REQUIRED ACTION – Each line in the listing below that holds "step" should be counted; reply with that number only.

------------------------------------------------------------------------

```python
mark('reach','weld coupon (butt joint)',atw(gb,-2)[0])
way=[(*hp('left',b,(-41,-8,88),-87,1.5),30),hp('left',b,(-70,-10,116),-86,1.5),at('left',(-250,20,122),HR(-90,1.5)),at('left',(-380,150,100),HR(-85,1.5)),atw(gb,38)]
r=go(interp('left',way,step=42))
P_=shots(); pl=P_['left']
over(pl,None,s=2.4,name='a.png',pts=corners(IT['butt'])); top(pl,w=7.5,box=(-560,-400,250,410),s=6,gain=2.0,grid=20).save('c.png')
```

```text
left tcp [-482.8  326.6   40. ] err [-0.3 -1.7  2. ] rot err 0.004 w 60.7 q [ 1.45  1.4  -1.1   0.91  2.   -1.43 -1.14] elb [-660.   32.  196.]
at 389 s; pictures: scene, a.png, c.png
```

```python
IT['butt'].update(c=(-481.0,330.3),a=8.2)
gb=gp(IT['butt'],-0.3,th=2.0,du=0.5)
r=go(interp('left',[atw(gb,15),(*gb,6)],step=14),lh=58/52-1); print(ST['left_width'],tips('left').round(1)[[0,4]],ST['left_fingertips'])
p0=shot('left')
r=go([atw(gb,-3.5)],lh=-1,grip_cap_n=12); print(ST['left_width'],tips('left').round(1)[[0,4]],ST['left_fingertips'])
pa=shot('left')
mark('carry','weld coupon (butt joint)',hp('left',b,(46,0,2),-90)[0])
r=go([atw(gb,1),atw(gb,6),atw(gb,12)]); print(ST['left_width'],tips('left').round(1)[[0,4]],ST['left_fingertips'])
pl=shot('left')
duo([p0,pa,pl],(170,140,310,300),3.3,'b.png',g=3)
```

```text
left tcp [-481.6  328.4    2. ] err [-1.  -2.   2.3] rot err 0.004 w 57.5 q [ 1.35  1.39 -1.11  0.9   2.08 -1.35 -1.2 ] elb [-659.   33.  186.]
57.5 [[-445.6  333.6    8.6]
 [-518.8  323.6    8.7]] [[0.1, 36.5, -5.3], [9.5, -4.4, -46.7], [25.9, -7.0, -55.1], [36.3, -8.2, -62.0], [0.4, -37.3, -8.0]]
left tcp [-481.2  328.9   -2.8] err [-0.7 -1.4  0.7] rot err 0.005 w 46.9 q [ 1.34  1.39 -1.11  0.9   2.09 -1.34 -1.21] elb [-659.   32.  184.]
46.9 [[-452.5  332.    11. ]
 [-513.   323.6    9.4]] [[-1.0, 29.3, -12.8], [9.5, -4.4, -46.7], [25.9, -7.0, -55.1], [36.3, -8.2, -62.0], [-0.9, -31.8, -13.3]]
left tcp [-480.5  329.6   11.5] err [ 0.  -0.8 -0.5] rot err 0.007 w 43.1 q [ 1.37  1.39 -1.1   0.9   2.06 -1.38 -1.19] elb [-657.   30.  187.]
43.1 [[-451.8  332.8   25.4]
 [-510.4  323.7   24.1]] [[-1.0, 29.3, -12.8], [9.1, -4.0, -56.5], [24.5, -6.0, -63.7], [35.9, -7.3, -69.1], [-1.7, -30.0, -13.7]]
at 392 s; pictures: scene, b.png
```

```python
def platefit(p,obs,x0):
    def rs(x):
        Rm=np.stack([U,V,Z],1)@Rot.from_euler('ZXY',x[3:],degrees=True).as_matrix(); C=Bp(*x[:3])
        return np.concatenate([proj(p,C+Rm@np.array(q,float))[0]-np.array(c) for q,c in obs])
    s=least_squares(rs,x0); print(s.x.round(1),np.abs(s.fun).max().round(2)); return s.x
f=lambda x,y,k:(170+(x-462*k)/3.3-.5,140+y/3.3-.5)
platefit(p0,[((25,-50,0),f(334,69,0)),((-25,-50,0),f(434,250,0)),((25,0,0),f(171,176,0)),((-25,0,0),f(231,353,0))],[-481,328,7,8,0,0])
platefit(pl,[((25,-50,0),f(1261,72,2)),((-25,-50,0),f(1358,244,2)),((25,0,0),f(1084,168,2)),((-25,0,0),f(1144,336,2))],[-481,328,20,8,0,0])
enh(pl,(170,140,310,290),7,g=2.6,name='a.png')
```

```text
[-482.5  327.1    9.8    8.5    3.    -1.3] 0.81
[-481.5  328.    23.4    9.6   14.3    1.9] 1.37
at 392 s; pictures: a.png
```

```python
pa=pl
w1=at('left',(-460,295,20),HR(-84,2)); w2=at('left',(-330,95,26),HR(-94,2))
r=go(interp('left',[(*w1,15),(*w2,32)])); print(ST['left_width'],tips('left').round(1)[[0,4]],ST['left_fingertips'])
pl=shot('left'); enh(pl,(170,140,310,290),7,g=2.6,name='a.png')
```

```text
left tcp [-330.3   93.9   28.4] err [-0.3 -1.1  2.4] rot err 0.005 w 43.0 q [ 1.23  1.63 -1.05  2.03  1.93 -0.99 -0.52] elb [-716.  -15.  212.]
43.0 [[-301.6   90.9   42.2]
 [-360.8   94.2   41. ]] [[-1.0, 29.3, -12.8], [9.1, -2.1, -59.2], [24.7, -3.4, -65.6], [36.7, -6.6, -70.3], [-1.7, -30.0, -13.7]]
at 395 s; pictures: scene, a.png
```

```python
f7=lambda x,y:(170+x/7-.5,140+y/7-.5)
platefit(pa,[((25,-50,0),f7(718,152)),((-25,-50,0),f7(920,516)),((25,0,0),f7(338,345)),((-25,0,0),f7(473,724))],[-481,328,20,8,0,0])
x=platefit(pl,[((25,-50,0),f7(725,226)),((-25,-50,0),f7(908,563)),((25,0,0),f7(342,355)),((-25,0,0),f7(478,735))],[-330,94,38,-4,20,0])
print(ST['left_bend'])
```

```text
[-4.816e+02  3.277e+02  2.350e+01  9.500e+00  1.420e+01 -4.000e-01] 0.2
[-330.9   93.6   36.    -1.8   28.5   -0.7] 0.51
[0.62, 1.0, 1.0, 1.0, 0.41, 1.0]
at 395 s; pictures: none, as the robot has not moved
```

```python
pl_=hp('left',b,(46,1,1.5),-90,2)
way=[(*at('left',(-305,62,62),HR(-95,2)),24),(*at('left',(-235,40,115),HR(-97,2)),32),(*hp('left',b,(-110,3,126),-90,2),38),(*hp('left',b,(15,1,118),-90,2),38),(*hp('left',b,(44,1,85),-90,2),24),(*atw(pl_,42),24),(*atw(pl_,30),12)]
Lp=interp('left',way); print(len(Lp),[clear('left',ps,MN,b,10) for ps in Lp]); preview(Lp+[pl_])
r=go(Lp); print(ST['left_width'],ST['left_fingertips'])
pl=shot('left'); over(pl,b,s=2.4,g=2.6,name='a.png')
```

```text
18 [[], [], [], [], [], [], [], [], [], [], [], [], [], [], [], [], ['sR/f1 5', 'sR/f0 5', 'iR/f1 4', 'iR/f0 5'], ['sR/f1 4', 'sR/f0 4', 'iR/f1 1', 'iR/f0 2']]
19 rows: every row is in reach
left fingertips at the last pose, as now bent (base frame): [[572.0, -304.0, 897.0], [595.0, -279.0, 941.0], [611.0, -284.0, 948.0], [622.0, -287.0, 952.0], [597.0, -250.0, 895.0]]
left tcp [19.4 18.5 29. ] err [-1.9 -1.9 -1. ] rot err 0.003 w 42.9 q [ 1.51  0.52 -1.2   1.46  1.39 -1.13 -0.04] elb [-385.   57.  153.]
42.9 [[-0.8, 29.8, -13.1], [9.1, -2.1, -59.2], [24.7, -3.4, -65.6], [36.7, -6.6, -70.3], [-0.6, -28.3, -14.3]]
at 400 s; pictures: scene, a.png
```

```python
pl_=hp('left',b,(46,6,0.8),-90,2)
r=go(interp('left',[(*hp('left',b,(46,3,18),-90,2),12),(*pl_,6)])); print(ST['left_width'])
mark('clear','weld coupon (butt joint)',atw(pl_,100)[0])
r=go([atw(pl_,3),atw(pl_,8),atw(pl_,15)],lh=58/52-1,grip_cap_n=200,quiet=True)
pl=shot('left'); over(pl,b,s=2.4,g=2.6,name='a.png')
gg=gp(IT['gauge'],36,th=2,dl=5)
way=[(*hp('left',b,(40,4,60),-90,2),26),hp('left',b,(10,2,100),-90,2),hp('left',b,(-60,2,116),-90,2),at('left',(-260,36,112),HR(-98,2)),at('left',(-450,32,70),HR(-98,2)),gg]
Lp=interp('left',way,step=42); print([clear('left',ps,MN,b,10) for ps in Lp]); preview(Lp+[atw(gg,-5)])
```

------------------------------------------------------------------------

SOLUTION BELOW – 3